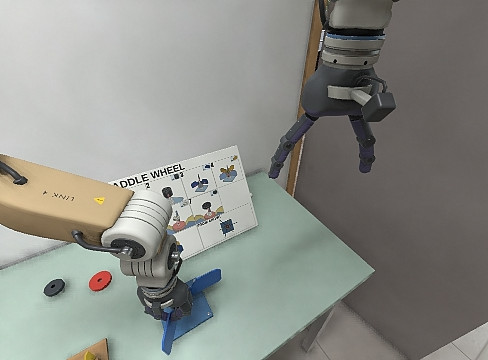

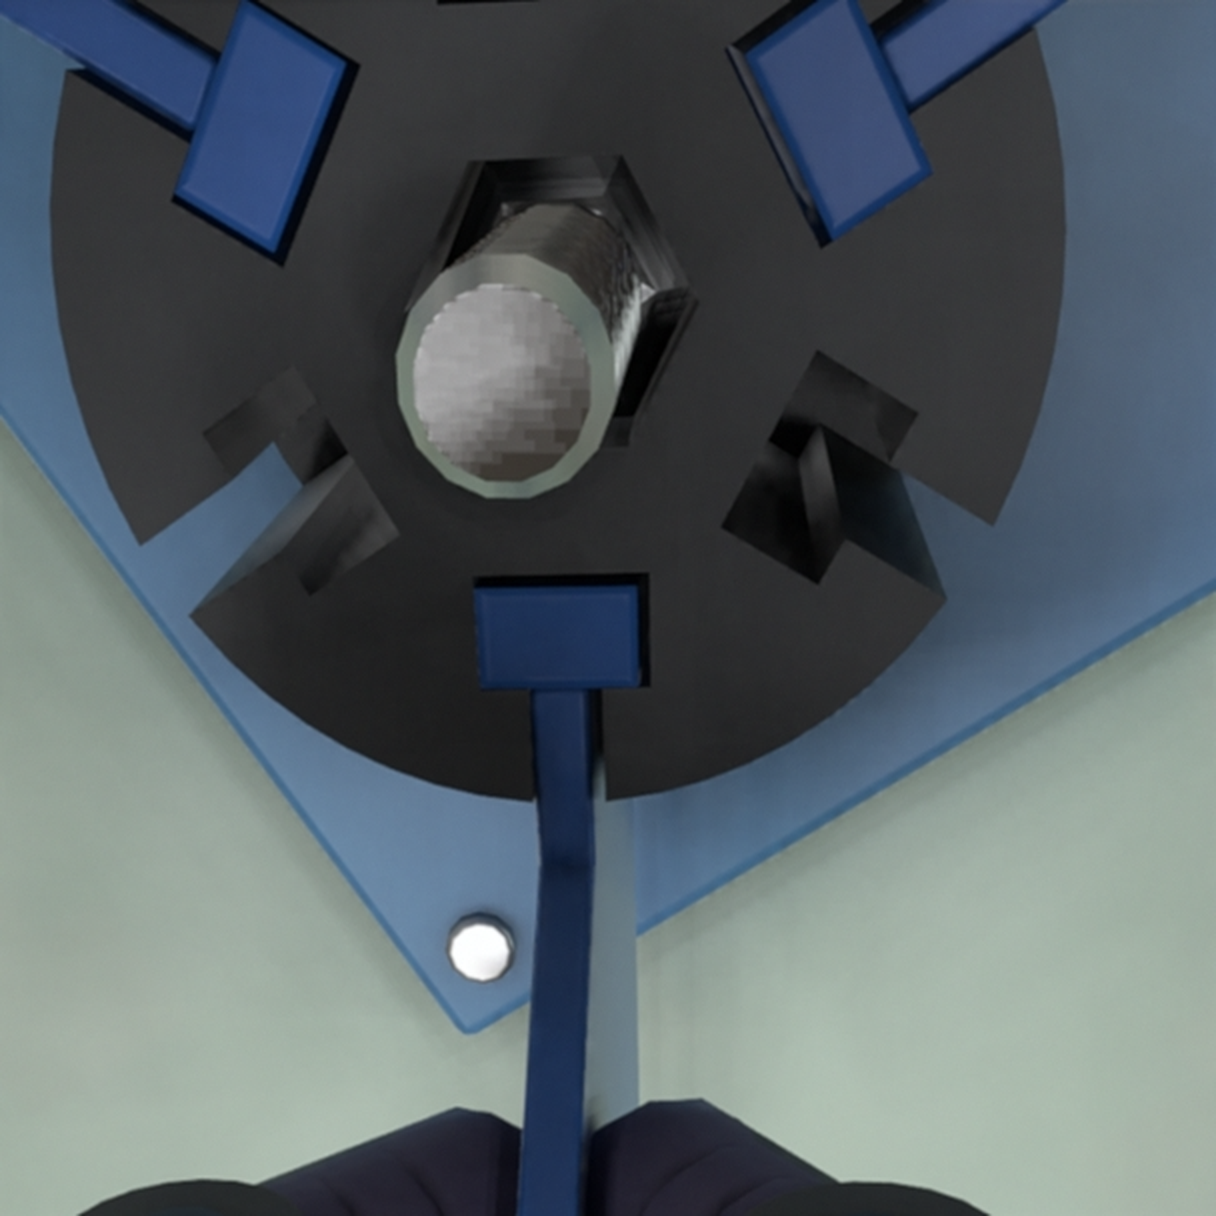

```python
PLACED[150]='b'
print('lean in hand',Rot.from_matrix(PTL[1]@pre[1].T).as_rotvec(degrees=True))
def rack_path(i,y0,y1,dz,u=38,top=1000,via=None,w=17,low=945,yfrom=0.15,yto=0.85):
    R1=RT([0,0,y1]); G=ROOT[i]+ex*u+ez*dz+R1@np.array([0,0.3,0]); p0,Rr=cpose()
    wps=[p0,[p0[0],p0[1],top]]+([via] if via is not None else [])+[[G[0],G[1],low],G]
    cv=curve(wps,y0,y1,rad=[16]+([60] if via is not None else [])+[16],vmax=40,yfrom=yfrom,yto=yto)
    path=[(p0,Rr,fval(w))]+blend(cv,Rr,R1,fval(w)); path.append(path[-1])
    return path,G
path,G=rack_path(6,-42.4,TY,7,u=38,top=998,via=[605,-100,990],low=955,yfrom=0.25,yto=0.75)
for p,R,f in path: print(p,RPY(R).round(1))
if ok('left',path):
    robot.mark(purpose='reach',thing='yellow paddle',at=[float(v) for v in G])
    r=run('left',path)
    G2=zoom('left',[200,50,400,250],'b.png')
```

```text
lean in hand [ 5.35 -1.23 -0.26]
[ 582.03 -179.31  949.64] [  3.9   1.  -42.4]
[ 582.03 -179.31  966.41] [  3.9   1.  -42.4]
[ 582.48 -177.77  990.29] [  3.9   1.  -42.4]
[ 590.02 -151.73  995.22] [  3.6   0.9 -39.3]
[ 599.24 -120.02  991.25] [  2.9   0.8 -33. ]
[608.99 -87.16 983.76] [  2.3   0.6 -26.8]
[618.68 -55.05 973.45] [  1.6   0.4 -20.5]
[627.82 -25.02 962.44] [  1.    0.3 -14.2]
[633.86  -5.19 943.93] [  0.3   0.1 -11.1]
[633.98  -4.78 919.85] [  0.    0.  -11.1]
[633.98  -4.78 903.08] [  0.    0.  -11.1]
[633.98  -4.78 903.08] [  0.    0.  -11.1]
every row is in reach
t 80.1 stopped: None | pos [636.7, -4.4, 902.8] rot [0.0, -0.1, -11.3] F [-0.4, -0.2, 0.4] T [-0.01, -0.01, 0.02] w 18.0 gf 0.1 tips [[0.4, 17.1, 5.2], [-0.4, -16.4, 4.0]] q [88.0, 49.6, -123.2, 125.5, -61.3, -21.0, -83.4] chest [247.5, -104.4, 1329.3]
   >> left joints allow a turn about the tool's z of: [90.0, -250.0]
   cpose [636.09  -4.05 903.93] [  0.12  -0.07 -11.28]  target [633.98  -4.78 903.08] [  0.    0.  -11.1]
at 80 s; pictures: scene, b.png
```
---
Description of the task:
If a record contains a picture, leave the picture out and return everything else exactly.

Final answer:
```python
PLACED[150]='b'
print('lean in hand',Rot.from_matrix(PTL[1]@pre[1].T).as_rotvec(degrees=True))
def rack_path(i,y0,y1,dz,u=38,top=1000,via=None,w=17,low=945,yfrom=0.15,yto=0.85):
    R1=RT([0,0,y1]); G=ROOT[i]+ex*u+ez*dz+R1@np.array([0,0.3,0]); p0,Rr=cpose()
    wps=[p0,[p0[0],p0[1],top]]+([via] if via is not None else [])+[[G[0],G[1],low],G]
    cv=curve(wps,y0,y1,rad=[16]+([60] if via is not None else [])+[16],vmax=40,yfrom=yfrom,yto=yto)
    path=[(p0,Rr,fval(w))]+blend(cv,Rr,R1,fval(w)); path.append(path[-1])
    return path,G
path,G=rack_path(6,-42.4,TY,7,u=38,top=998,via=[605,-100,990],low=955,yfrom=0.25,yto=0.75)
for p,R,f in path: print(p,RPY(R).round(1))
if ok('left',path):
    robot.mark(purpose='reach',thing='yellow paddle',at=[float(v) for v in G])
    r=run('left',path)
    G2=zoom('left',[200,50,400,250],'b.png')
```

```text
lean in hand [ 5.35 -1.23 -0.26]
[ 582.03 -179.31  949.64] [  3.9   1.  -42.4]
[ 582.03 -179.31  966.41] [  3.9   1.  -42.4]
[ 582.48 -177.77  990.29] [  3.9   1.  -42.4]
[ 590.02 -151.73  995.22] [  3.6   0.9 -39.3]
[ 599.24 -120.02  991.25] [  2.9   0.8 -33. ]
[608.99 -87.16 983.76] [  2.3   0.6 -26.8]
[618.68 -55.05 973.45] [  1.6   0.4 -20.5]
[627.82 -25.02 962.44] [  1.    0.3 -14.2]
[633.86  -5.19 943.93] [  0.3   0.1 -11.1]
[633.98  -4.78 919.85] [  0.    0.  -11.1]
[633.98  -4.78 903.08] [  0.    0.  -11.1]
[633.98  -4.78 903.08] [  0.    0.  -11.1]
every row is in reach
t 80.1 stopped: None | pos [636.7, -4.4, 902.8] rot [0.0, -0.1, -11.3] F [-0.4, -0.2, 0.4] T [-0.01, -0.01, 0.02] w 18.0 gf 0.1 tips [[0.4, 17.1, 5.2], [-0.4, -16.4, 4.0]] q [88.0, 49.6, -123.2, 125.5, -61.3, -21.0, -83.4] chest [247.5, -104.4, 1329.3]
   >> left joints allow a turn about the tool's z of: [90.0, -250.0]
   cpose [636.09  -4.05 903.93] [  0.12  -0.07 -11.28]  target [633.98  -4.78 903.08] [  0.    0.  -11.1]
at 80 s; pictures: scene, b.png
```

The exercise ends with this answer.